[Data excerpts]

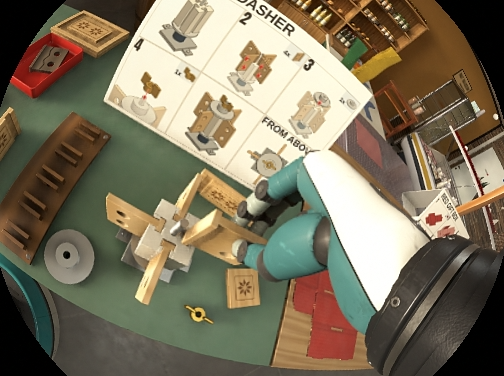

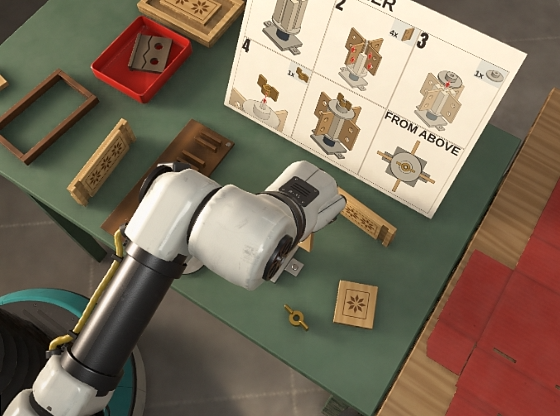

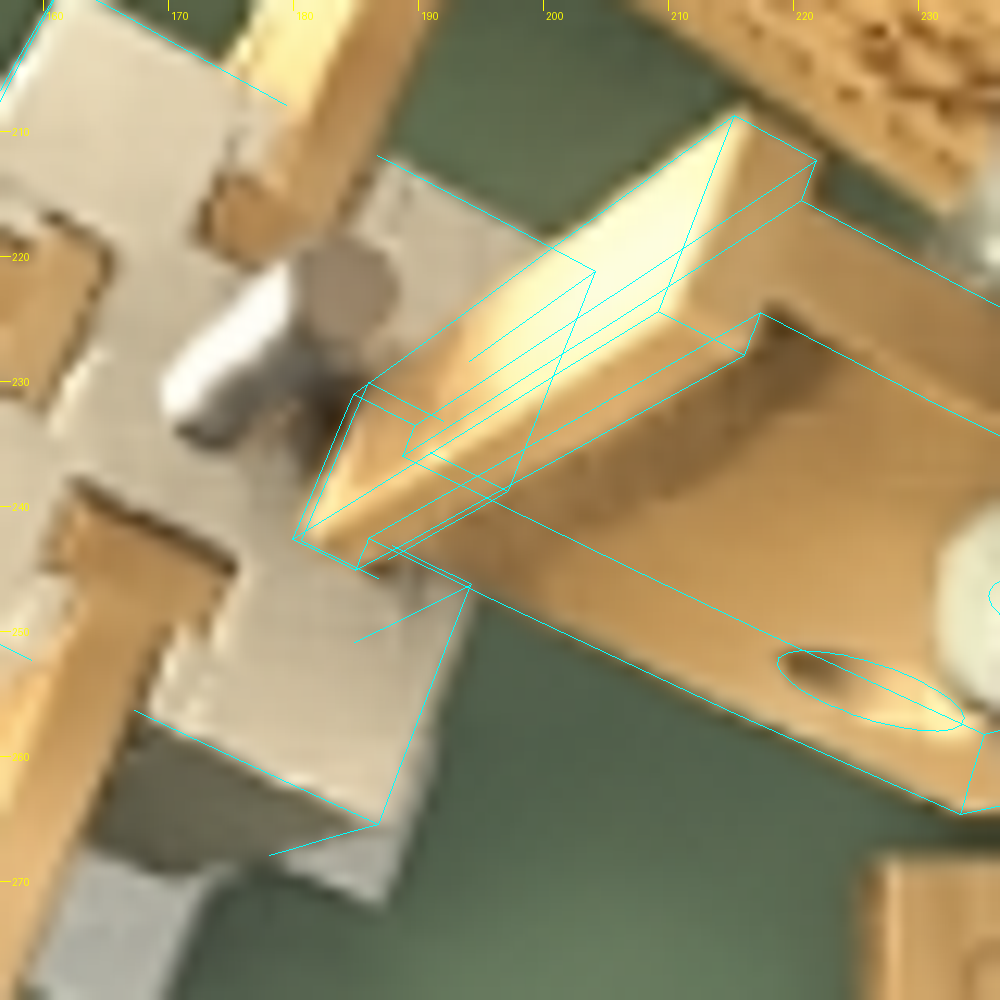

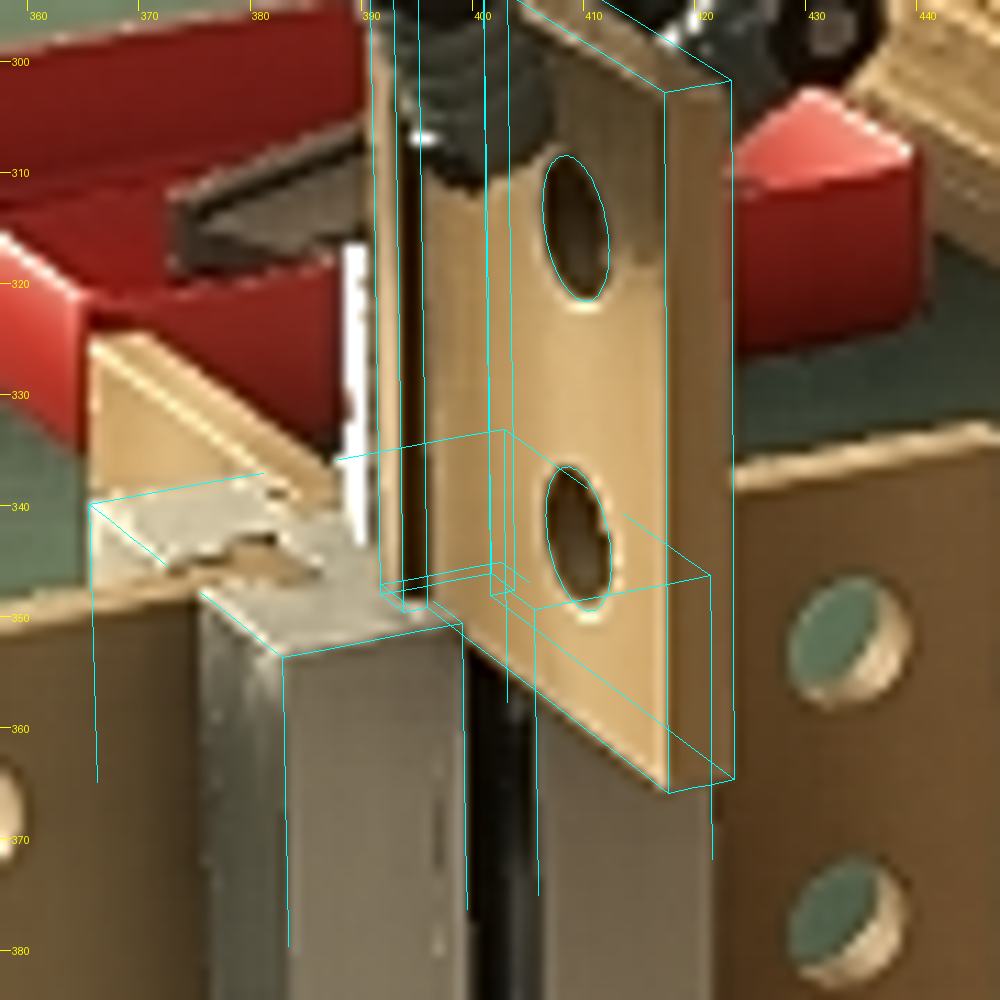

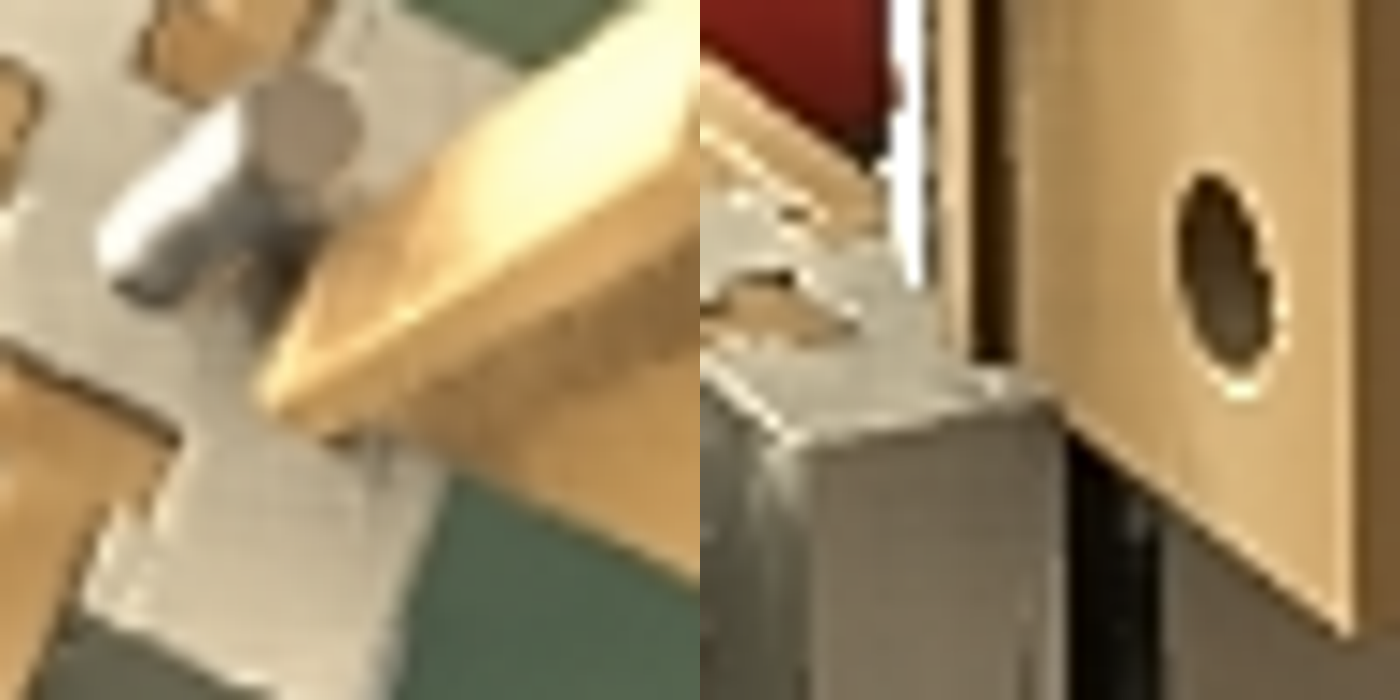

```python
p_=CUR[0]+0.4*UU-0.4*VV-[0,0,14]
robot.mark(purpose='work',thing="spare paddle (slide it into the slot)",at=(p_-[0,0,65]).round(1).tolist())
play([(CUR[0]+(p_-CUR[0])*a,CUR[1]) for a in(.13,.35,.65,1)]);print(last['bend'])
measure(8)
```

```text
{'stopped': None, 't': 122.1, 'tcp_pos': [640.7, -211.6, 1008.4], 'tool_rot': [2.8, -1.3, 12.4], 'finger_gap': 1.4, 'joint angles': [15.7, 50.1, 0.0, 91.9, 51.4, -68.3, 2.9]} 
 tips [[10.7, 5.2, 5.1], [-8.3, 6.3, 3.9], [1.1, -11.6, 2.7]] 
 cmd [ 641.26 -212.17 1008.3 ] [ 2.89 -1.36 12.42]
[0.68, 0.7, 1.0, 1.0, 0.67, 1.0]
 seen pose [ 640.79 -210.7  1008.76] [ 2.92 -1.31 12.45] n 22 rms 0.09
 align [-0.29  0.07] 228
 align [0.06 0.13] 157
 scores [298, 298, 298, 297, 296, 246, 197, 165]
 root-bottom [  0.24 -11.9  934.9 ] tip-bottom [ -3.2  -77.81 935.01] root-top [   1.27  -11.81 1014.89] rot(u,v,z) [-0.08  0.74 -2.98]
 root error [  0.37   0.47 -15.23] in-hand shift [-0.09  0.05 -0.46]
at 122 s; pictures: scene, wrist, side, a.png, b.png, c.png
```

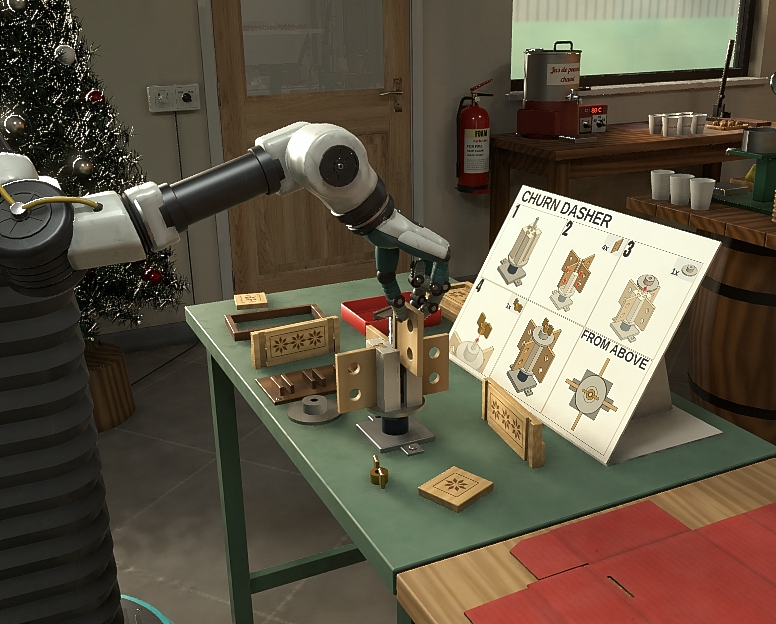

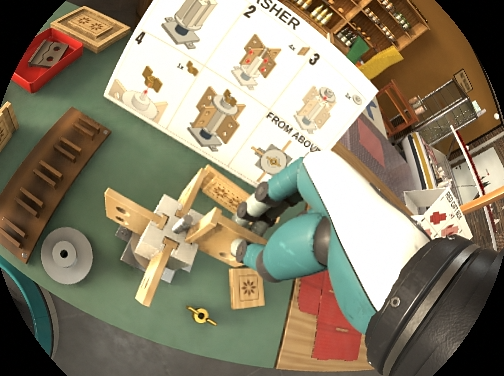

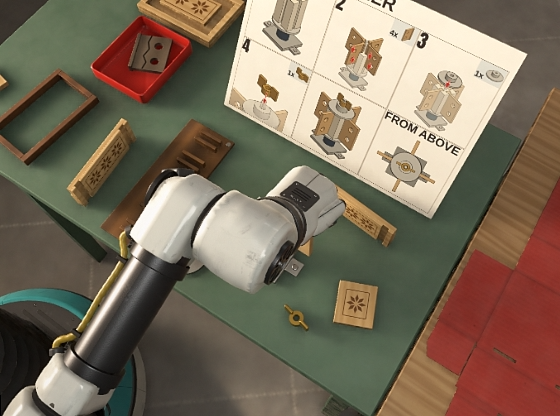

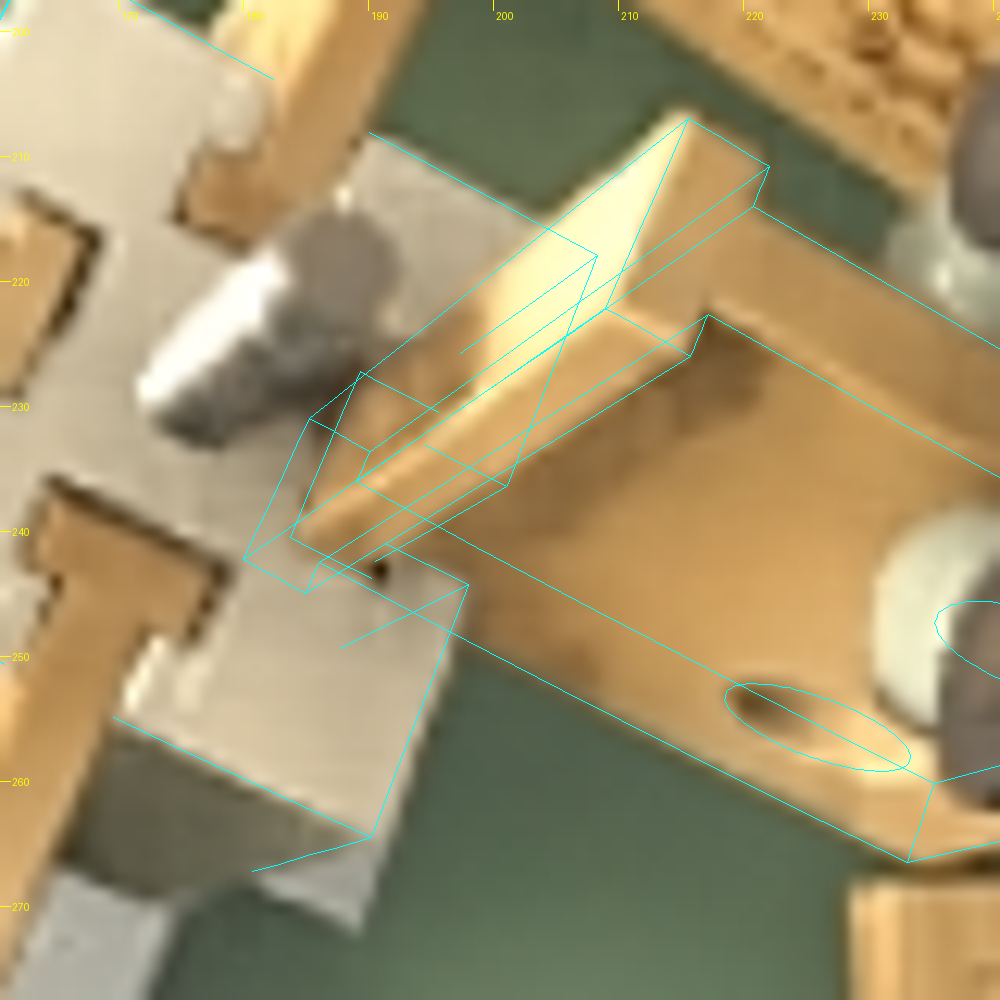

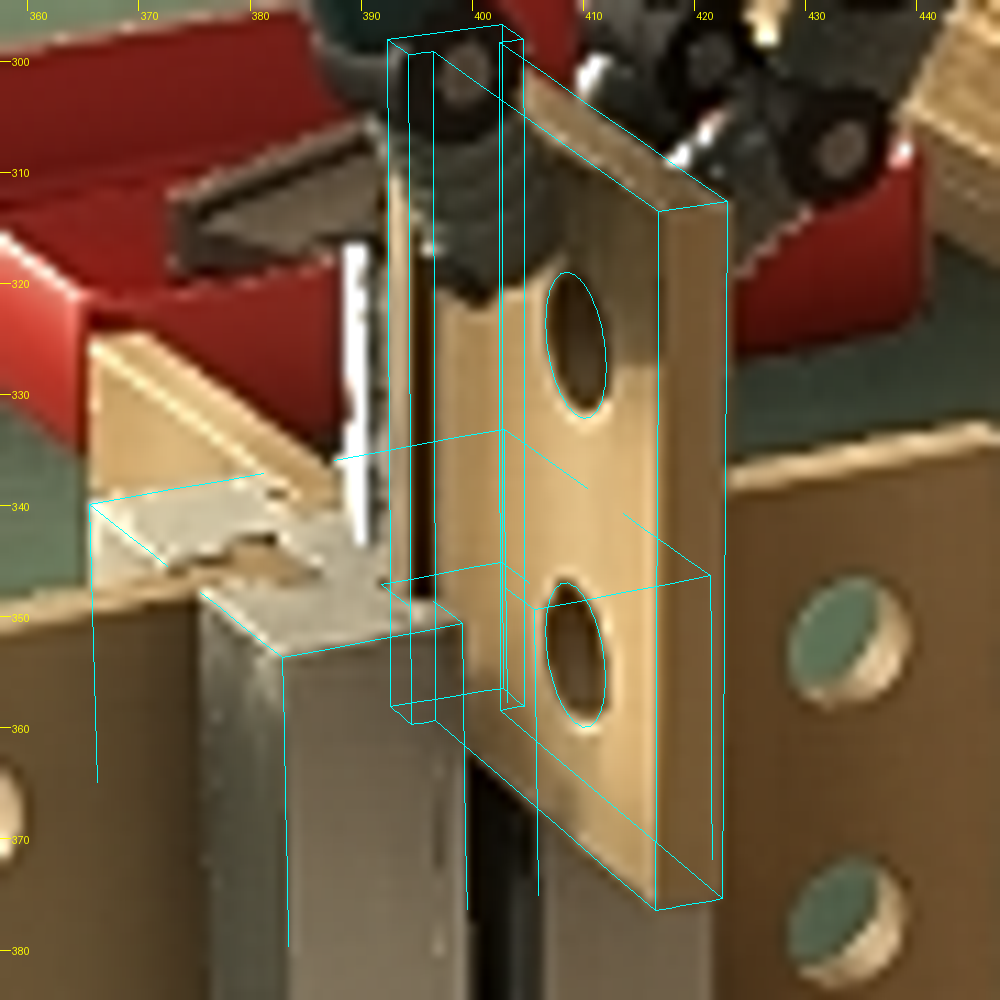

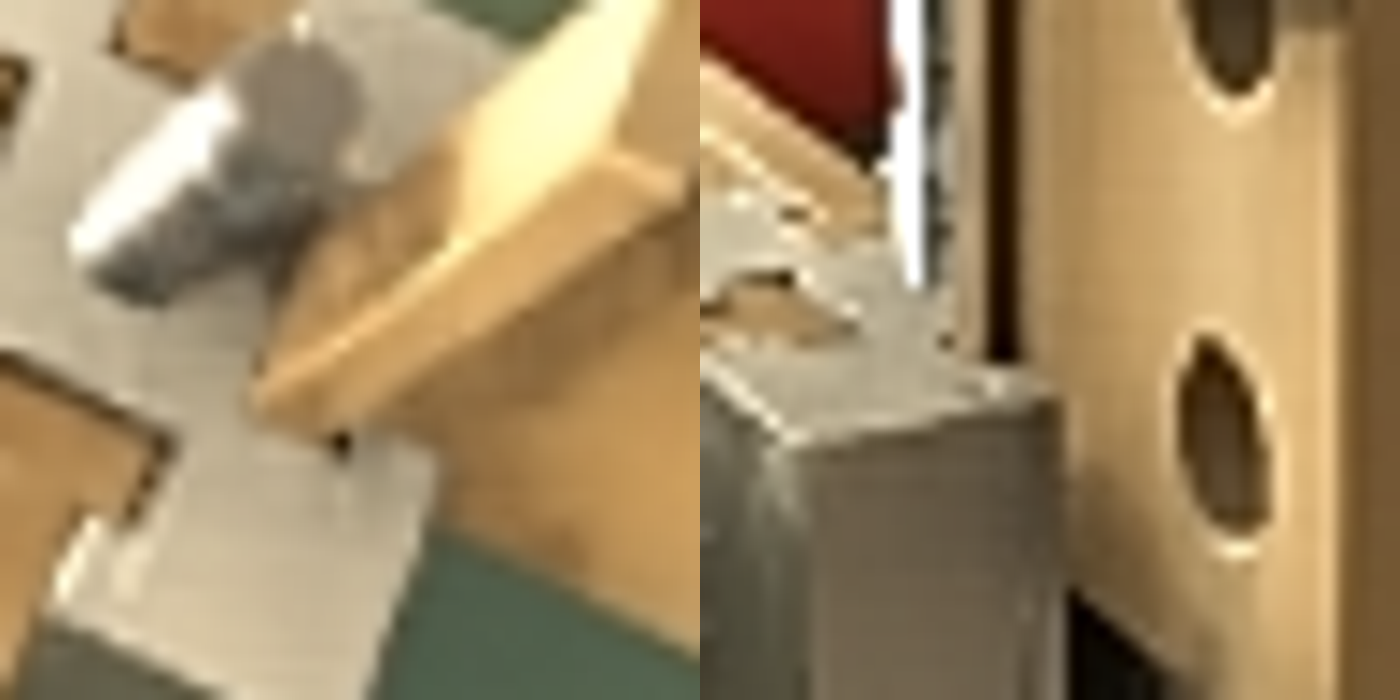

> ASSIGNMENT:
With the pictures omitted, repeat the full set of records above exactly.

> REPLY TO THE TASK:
```python
p_=CUR[0]+0.4*UU-0.4*VV-[0,0,14]
robot.mark(purpose='work',thing="spare paddle (slide it into the slot)",at=(p_-[0,0,65]).round(1).tolist())
play([(CUR[0]+(p_-CUR[0])*a,CUR[1]) for a in(.13,.35,.65,1)]);print(last['bend'])
measure(8)
```

```text
{'stopped': None, 't': 122.1, 'tcp_pos': [640.7, -211.6, 1008.4], 'tool_rot': [2.8, -1.3, 12.4], 'finger_gap': 1.4, 'joint angles': [15.7, 50.1, 0.0, 91.9, 51.4, -68.3, 2.9]} 
 tips [[10.7, 5.2, 5.1], [-8.3, 6.3, 3.9], [1.1, -11.6, 2.7]] 
 cmd [ 641.26 -212.17 1008.3 ] [ 2.89 -1.36 12.42]
[0.68, 0.7, 1.0, 1.0, 0.67, 1.0]
 seen pose [ 640.79 -210.7  1008.76] [ 2.92 -1.31 12.45] n 22 rms 0.09
 align [-0.29  0.07] 228
 align [0.06 0.13] 157
 scores [298, 298, 298, 297, 296, 246, 197, 165]
 root-bottom [  0.24 -11.9  934.9 ] tip-bottom [ -3.2  -77.81 935.01] root-top [   1.27  -11.81 1014.89] rot(u,v,z) [-0.08  0.74 -2.98]
 root error [  0.37   0.47 -15.23] in-hand shift [-0.09  0.05 -0.46]
at 122 s; pictures: scene, wrist, side, a.png, b.png, c.png
```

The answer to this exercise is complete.